A laugh interrupts a day dream, but it was a laugh in particular. I sneakily veer my eyes to my right and know immediately who the laugh belongs to. From what I’m able to see, I can’t help but stare at Patrick and admire the way his eyes lit up when he was talking about something he really cared for. I didn’t know a person could love Bingo so much, but that’s Patrick for you, one of the reasons I love him. Yes, I said love him. There’s no point in denying it anymore, I think the ship has sailed long ago. It might be cliché to say I was in love with my best friend, and even I admit it’s a bit cheesy, but I guess you really can’t help it sometimes. Besides, I think it was pretty harmless, I’m more than certain what I felt for my friend was unrequited.
“Hey Em, you all right?” Patrick asks me and I have to quickly gain my composure back, praying to god he hadn’t caught me staring at him, it wouldn’t be the first time.
“Huh? Yeah, I’m fine.” I gave a nod.
“You sure you?” he pressed on, his eyebrows furrowing slightly which made me swoon even more.
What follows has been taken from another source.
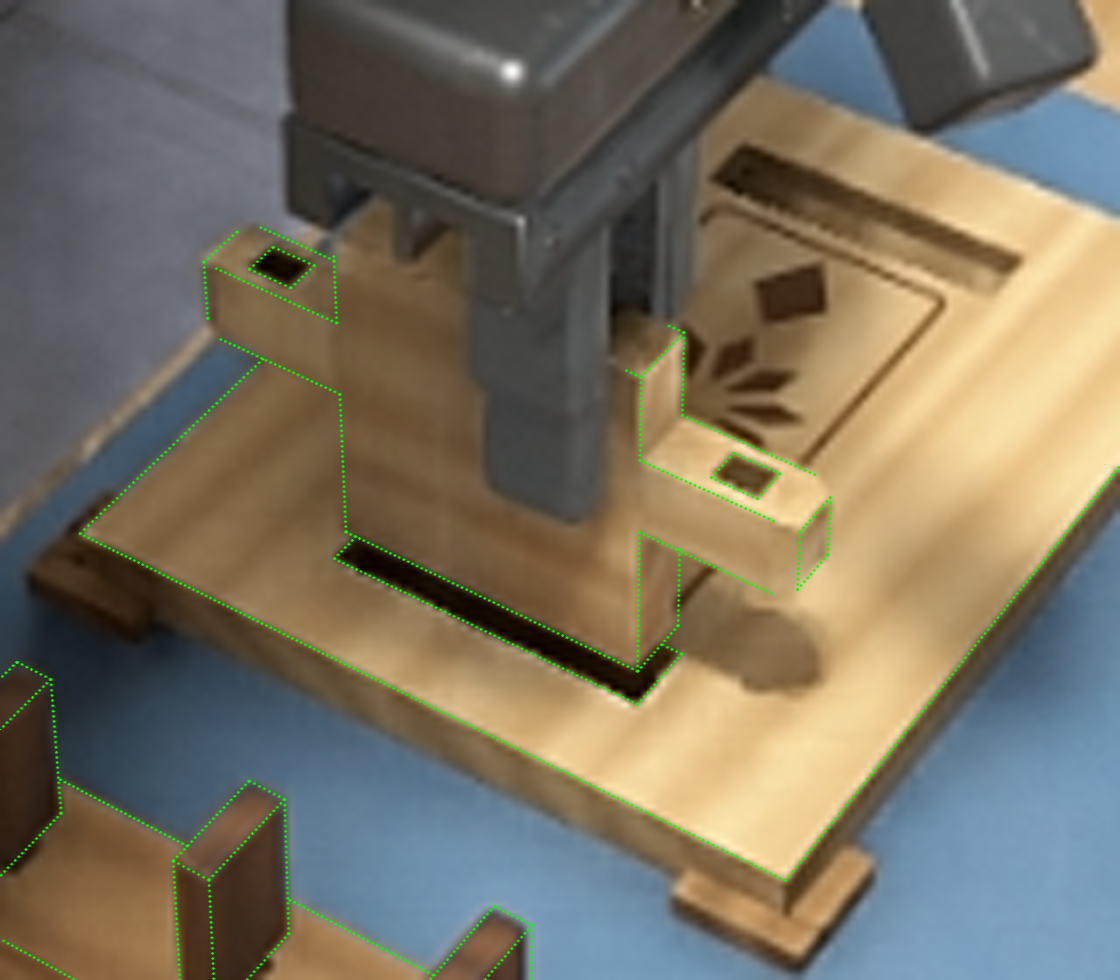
No matter what Patrick always cared about anything or anyone, even though he may not see it most of the time, he was such a lovely person through and through.
“Yeah I’m good Pat, just getting up caught with all the lights and sounds.” I laughed it off. Patrick smiled back and dropped it, turning back to his conversation with the guys while I let out a soft sigh to myself and focused on the beauty of Ontario. But even Ontario wasn’t enough to keep my heart from tearing slowly but surely.
“Thank you Ontario you’ve been great!” Patrick yelled into the microphone, the crowd going wild as the band finished their last song, This Ain’t A Scene, It’s An Arms Race, off their new album Infinity On High. I was happy HCT was helping them get the album the recognition it deserved. The band had really come together on this one, especially Patrick’s lyrics. As usual, I stand off to the side of the stage watching up close and personal as the band plays their set. Sometimes it’s still a bit surreal that I’m here with them, they had grown so much in the last couple years. The bands say their final goodbyes to the crowd and run off the stage, Andy being kind of enough to throw one of his drum sticks into the large crowd, I’m sure one bone would be broken over the fight for it.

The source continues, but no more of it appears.